DIN EN 455-1: Requirements and testing for freedom from holes.
Freedom from holes is tested using the water impermeability test method. The AQL (Accepted Quality Level) is a measure for assessing statistical quality tests. In a precisely defined procedure, a certain subset of a total amount of gloves produced is made available for a random sample. The result can then be used to draw conclusions about the quality of the total amount. The EN 455-1 standard specifies an AQL of 1.5 for examination gloves.
DIN EN 455-2: Requirements and testing for physical properties.
This standard specifies the requirements and minimum dimensions and sizes as well as the testing of tear resistance for different glove materials.
DIN EN 455-3: Requirements and testing for biological evaluation (biocompatibility).
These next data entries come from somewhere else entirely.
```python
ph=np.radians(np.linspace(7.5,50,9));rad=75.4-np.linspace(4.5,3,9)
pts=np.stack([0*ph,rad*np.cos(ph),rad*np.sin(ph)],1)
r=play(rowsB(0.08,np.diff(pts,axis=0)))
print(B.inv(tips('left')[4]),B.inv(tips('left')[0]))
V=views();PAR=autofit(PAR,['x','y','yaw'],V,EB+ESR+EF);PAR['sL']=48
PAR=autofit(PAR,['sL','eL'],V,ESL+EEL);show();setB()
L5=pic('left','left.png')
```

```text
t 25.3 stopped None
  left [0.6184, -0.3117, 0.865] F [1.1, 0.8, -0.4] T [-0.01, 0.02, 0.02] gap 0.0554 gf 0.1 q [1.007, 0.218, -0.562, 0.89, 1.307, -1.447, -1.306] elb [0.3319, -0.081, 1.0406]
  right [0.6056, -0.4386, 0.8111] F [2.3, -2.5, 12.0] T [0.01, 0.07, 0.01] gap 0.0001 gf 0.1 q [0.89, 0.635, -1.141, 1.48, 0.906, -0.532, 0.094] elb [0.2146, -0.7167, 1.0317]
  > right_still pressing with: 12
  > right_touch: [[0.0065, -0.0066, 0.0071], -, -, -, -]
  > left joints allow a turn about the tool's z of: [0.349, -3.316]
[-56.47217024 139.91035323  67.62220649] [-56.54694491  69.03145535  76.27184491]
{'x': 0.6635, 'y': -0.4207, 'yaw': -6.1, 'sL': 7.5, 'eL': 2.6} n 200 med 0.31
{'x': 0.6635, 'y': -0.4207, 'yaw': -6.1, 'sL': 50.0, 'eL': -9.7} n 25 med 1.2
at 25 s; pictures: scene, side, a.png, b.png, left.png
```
This standard provides information on manufacturing with regard to chemicals, endotoxins, powders and leachable latex proteins.
DIN EN 455-4: Requirements and testing for shelf life determination
The smallest packaging unit of medical gloves must be labelled with the shelf life of the gloves. This labelling must still be legible at the end of the shelf life. Furthermore, manufacturers must provide storage instructions to the end user. This can be a note on the packaging (e.g. pictograms for store dry and protect from heat). In addition, manufacturers of medical gloves must produce real-time studies for the shelf life of the gloves.